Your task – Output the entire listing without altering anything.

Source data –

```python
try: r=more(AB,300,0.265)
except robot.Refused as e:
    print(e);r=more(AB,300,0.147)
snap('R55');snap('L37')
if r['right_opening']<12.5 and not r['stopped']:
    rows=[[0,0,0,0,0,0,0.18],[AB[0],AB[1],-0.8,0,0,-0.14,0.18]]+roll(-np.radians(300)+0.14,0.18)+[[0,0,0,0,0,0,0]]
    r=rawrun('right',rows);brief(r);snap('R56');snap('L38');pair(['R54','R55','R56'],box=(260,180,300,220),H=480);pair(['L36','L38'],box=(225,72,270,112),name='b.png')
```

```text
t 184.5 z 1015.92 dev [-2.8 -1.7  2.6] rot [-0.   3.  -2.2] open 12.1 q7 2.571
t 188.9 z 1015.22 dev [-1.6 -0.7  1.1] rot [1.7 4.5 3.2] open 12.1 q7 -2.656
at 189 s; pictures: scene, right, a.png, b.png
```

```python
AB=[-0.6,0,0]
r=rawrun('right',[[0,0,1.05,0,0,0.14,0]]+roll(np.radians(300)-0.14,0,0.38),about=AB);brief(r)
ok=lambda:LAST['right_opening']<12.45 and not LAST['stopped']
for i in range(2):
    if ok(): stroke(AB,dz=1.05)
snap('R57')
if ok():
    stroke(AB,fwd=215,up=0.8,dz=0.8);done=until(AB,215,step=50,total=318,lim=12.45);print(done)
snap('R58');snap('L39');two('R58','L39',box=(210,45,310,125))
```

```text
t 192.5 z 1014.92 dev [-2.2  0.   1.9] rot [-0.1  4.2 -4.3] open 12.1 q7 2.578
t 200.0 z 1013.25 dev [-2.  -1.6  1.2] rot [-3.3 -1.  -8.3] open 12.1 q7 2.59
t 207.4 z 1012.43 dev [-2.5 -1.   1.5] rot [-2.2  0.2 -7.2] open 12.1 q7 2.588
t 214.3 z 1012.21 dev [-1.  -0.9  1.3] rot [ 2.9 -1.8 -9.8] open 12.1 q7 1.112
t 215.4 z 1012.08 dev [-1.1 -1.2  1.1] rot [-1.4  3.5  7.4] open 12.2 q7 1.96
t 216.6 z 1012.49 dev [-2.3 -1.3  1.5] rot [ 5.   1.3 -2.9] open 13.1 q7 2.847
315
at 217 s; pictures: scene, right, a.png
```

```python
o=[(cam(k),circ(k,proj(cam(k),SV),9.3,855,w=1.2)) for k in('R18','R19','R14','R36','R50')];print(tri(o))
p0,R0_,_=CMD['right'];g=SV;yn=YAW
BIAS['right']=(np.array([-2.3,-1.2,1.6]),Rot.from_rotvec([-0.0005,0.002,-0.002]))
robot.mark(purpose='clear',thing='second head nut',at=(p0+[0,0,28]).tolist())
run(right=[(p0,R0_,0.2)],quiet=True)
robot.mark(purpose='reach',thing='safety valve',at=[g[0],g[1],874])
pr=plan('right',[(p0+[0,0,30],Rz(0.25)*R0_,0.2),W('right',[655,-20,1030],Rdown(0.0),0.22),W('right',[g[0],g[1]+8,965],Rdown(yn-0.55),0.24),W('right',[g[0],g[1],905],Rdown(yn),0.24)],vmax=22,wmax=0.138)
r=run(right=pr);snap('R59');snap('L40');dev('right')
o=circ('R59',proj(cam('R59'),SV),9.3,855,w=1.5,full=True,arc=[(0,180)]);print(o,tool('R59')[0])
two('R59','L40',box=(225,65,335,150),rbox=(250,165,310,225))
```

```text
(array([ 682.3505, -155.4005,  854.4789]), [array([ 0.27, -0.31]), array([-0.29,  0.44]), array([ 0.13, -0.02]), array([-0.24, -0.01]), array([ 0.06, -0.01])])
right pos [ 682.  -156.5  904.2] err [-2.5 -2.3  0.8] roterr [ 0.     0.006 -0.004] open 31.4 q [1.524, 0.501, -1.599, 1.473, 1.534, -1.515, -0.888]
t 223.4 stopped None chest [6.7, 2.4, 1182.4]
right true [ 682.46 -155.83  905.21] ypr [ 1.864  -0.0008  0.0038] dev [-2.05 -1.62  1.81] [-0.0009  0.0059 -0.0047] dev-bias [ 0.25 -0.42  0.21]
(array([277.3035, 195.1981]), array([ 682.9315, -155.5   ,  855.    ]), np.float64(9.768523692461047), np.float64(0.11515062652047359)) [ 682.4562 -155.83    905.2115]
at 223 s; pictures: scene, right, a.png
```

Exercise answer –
```python
try: r=more(AB,300,0.265)
except robot.Refused as e:
    print(e);r=more(AB,300,0.147)
snap('R55');snap('L37')
if r['right_opening']<12.5 and not r['stopped']:
    rows=[[0,0,0,0,0,0,0.18],[AB[0],AB[1],-0.8,0,0,-0.14,0.18]]+roll(-np.radians(300)+0.14,0.18)+[[0,0,0,0,0,0,0]]
    r=rawrun('right',rows);brief(r);snap('R56');snap('L38');pair(['R54','R55','R56'],box=(260,180,300,220),H=480);pair(['L36','L38'],box=(225,72,270,112),name='b.png')
```

```text
t 184.5 z 1015.92 dev [-2.8 -1.7  2.6] rot [-0.   3.  -2.2] open 12.1 q7 2.571
t 188.9 z 1015.22 dev [-1.6 -0.7  1.1] rot [1.7 4.5 3.2] open 12.1 q7 -2.656
at 189 s; pictures: scene, right, a.png, b.png
```

```python
AB=[-0.6,0,0]
r=rawrun('right',[[0,0,1.05,0,0,0.14,0]]+roll(np.radians(300)-0.14,0,0.38),about=AB);brief(r)
ok=lambda:LAST['right_opening']<12.45 and not LAST['stopped']
for i in range(2):
    if ok(): stroke(AB,dz=1.05)
snap('R57')
if ok():
    stroke(AB,fwd=215,up=0.8,dz=0.8);done=until(AB,215,step=50,total=318,lim=12.45);print(done)
snap('R58');snap('L39');two('R58','L39',box=(210,45,310,125))
```

```text
t 192.5 z 1014.92 dev [-2.2  0.   1.9] rot [-0.1  4.2 -4.3] open 12.1 q7 2.578
t 200.0 z 1013.25 dev [-2.  -1.6  1.2] rot [-3.3 -1.  -8.3] open 12.1 q7 2.59
t 207.4 z 1012.43 dev [-2.5 -1.   1.5] rot [-2.2  0.2 -7.2] open 12.1 q7 2.588
t 214.3 z 1012.21 dev [-1.  -0.9  1.3] rot [ 2.9 -1.8 -9.8] open 12.1 q7 1.112
t 215.4 z 1012.08 dev [-1.1 -1.2  1.1] rot [-1.4  3.5  7.4] open 12.2 q7 1.96
t 216.6 z 1012.49 dev [-2.3 -1.3  1.5] rot [ 5.   1.3 -2.9] open 13.1 q7 2.847
315
at 217 s; pictures: scene, right, a.png
```

```python
o=[(cam(k),circ(k,proj(cam(k),SV),9.3,855,w=1.2)) for k in('R18','R19','R14','R36','R50')];print(tri(o))
p0,R0_,_=CMD['right'];g=SV;yn=YAW
BIAS['right']=(np.array([-2.3,-1.2,1.6]),Rot.from_rotvec([-0.0005,0.002,-0.002]))
robot.mark(purpose='clear',thing='second head nut',at=(p0+[0,0,28]).tolist())
run(right=[(p0,R0_,0.2)],quiet=True)
robot.mark(purpose='reach',thing='safety valve',at=[g[0],g[1],874])
pr=plan('right',[(p0+[0,0,30],Rz(0.25)*R0_,0.2),W('right',[655,-20,1030],Rdown(0.0),0.22),W('right',[g[0],g[1]+8,965],Rdown(yn-0.55),0.24),W('right',[g[0],g[1],905],Rdown(yn),0.24)],vmax=22,wmax=0.138)
r=run(right=pr);snap('R59');snap('L40');dev('right')
o=circ('R59',proj(cam('R59'),SV),9.3,855,w=1.5,full=True,arc=[(0,180)]);print(o,tool('R59')[0])
two('R59','L40',box=(225,65,335,150),rbox=(250,165,310,225))
```

```text
(array([ 682.3505, -155.4005,  854.4789]), [array([ 0.27, -0.31]), array([-0.29,  0.44]), array([ 0.13, -0.02]), array([-0.24, -0.01]), array([ 0.06, -0.01])])
right pos [ 682.  -156.5  904.2] err [-2.5 -2.3  0.8] roterr [ 0.     0.006 -0.004] open 31.4 q [1.524, 0.501, -1.599, 1.473, 1.534, -1.515, -0.888]
t 223.4 stopped None chest [6.7, 2.4, 1182.4]
right true [ 682.46 -155.83  905.21] ypr [ 1.864  -0.0008  0.0038] dev [-2.05 -1.62  1.81] [-0.0009  0.0059 -0.0047] dev-bias [ 0.25 -0.42  0.21]
(array([277.3035, 195.1981]), array([ 682.9315, -155.5   ,  855.    ]), np.float64(9.768523692461047), np.float64(0.11515062652047359)) [ 682.4562 -155.83    905.2115]
at 223 s; pictures: scene, right, a.png
```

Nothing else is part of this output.